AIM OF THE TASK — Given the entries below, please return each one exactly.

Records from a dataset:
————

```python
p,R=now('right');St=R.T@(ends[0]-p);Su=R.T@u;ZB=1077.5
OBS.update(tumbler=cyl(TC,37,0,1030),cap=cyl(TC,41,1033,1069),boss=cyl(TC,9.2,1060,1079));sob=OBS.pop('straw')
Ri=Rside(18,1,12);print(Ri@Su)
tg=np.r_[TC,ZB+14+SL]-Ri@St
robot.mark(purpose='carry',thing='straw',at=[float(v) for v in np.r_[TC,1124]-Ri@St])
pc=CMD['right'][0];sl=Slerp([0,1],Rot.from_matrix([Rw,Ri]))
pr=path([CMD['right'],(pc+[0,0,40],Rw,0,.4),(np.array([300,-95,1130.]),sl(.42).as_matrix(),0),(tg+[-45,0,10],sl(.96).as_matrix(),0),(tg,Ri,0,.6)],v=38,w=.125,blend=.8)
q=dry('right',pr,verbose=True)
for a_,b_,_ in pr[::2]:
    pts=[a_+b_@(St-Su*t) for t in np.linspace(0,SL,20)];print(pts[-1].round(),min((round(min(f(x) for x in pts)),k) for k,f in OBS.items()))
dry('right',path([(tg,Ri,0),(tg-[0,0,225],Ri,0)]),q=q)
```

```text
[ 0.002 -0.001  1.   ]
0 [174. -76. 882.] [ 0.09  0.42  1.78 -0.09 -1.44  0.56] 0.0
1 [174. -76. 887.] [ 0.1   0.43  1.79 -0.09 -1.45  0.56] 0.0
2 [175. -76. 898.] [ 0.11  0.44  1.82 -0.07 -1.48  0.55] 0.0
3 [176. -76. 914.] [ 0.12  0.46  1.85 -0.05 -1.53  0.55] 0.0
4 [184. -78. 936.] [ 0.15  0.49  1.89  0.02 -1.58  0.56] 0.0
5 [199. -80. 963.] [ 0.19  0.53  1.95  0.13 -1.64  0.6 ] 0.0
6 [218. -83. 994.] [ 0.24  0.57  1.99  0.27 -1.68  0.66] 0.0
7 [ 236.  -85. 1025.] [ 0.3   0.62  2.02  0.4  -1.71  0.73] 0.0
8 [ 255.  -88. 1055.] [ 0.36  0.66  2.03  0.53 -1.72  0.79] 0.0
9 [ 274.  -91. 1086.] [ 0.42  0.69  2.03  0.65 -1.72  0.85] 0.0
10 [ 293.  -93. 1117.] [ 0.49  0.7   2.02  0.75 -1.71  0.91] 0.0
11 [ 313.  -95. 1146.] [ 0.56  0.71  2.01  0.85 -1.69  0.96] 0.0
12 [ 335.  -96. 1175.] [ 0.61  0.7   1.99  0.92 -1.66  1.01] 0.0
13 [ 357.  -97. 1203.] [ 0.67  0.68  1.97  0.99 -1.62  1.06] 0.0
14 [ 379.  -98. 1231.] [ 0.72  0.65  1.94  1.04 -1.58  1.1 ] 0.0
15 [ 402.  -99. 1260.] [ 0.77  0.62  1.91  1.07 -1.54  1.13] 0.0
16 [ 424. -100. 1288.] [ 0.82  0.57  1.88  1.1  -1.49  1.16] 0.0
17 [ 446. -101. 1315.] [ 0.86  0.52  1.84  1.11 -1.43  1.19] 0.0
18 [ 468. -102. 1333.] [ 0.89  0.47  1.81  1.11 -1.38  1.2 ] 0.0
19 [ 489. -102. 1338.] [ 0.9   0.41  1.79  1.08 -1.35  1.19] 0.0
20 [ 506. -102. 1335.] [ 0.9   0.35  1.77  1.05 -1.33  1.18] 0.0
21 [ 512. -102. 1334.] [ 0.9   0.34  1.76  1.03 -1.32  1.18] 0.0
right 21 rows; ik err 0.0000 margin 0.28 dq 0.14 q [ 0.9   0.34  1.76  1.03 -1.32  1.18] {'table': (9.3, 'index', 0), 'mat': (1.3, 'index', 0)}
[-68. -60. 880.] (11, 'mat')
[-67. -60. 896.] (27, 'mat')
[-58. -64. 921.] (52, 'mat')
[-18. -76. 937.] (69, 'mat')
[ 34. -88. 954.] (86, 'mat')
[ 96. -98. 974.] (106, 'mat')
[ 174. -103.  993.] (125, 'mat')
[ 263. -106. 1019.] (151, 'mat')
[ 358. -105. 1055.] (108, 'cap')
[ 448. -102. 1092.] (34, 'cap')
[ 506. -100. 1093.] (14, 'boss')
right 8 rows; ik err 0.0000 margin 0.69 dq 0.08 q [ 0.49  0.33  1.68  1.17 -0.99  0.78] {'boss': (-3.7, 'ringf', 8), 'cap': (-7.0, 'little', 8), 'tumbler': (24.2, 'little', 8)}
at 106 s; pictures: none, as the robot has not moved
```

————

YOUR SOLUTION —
```python
p,R=now('right');St=R.T@(ends[0]-p);Su=R.T@u;ZB=1077.5
OBS.update(tumbler=cyl(TC,37,0,1030),cap=cyl(TC,41,1033,1069),boss=cyl(TC,9.2,1060,1079));sob=OBS.pop('straw')
Ri=Rside(18,1,12);print(Ri@Su)
tg=np.r_[TC,ZB+14+SL]-Ri@St
robot.mark(purpose='carry',thing='straw',at=[float(v) for v in np.r_[TC,1124]-Ri@St])
pc=CMD['right'][0];sl=Slerp([0,1],Rot.from_matrix([Rw,Ri]))
pr=path([CMD['right'],(pc+[0,0,40],Rw,0,.4),(np.array([300,-95,1130.]),sl(.42).as_matrix(),0),(tg+[-45,0,10],sl(.96).as_matrix(),0),(tg,Ri,0,.6)],v=38,w=.125,blend=.8)
q=dry('right',pr,verbose=True)
for a_,b_,_ in pr[::2]:
    pts=[a_+b_@(St-Su*t) for t in np.linspace(0,SL,20)];print(pts[-1].round(),min((round(min(f(x) for x in pts)),k) for k,f in OBS.items()))
dry('right',path([(tg,Ri,0),(tg-[0,0,225],Ri,0)]),q=q)
```

```text
[ 0.002 -0.001  1.   ]
0 [174. -76. 882.] [ 0.09  0.42  1.78 -0.09 -1.44  0.56] 0.0
1 [174. -76. 887.] [ 0.1   0.43  1.79 -0.09 -1.45  0.56] 0.0
2 [175. -76. 898.] [ 0.11  0.44  1.82 -0.07 -1.48  0.55] 0.0
3 [176. -76. 914.] [ 0.12  0.46  1.85 -0.05 -1.53  0.55] 0.0
4 [184. -78. 936.] [ 0.15  0.49  1.89  0.02 -1.58  0.56] 0.0
5 [199. -80. 963.] [ 0.19  0.53  1.95  0.13 -1.64  0.6 ] 0.0
6 [218. -83. 994.] [ 0.24  0.57  1.99  0.27 -1.68  0.66] 0.0
7 [ 236.  -85. 1025.] [ 0.3   0.62  2.02  0.4  -1.71  0.73] 0.0
8 [ 255.  -88. 1055.] [ 0.36  0.66  2.03  0.53 -1.72  0.79] 0.0
9 [ 274.  -91. 1086.] [ 0.42  0.69  2.03  0.65 -1.72  0.85] 0.0
10 [ 293.  -93. 1117.] [ 0.49  0.7   2.02  0.75 -1.71  0.91] 0.0
11 [ 313.  -95. 1146.] [ 0.56  0.71  2.01  0.85 -1.69  0.96] 0.0
12 [ 335.  -96. 1175.] [ 0.61  0.7   1.99  0.92 -1.66  1.01] 0.0
13 [ 357.  -97. 1203.] [ 0.67  0.68  1.97  0.99 -1.62  1.06] 0.0
14 [ 379.  -98. 1231.] [ 0.72  0.65  1.94  1.04 -1.58  1.1 ] 0.0
15 [ 402.  -99. 1260.] [ 0.77  0.62  1.91  1.07 -1.54  1.13] 0.0
16 [ 424. -100. 1288.] [ 0.82  0.57  1.88  1.1  -1.49  1.16] 0.0
17 [ 446. -101. 1315.] [ 0.86  0.52  1.84  1.11 -1.43  1.19] 0.0
18 [ 468. -102. 1333.] [ 0.89  0.47  1.81  1.11 -1.38  1.2 ] 0.0
19 [ 489. -102. 1338.] [ 0.9   0.41  1.79  1.08 -1.35  1.19] 0.0
20 [ 506. -102. 1335.] [ 0.9   0.35  1.77  1.05 -1.33  1.18] 0.0
21 [ 512. -102. 1334.] [ 0.9   0.34  1.76  1.03 -1.32  1.18] 0.0
right 21 rows; ik err 0.0000 margin 0.28 dq 0.14 q [ 0.9   0.34  1.76  1.03 -1.32  1.18] {'table': (9.3, 'index', 0), 'mat': (1.3, 'index', 0)}
[-68. -60. 880.] (11, 'mat')
[-67. -60. 896.] (27, 'mat')
[-58. -64. 921.] (52, 'mat')
[-18. -76. 937.] (69, 'mat')
[ 34. -88. 954.] (86, 'mat')
[ 96. -98. 974.] (106, 'mat')
[ 174. -103.  993.] (125, 'mat')
[ 263. -106. 1019.] (151, 'mat')
[ 358. -105. 1055.] (108, 'cap')
[ 448. -102. 1092.] (34, 'cap')
[ 506. -100. 1093.] (14, 'boss')
right 8 rows; ik err 0.0000 margin 0.69 dq 0.08 q [ 0.49  0.33  1.68  1.17 -0.99  0.78] {'boss': (-3.7, 'ringf', 8), 'cap': (-7.0, 'little', 8), 'tumbler': (24.2, 'little', 8)}
at 106 s; pictures: none, as the robot has not moved
```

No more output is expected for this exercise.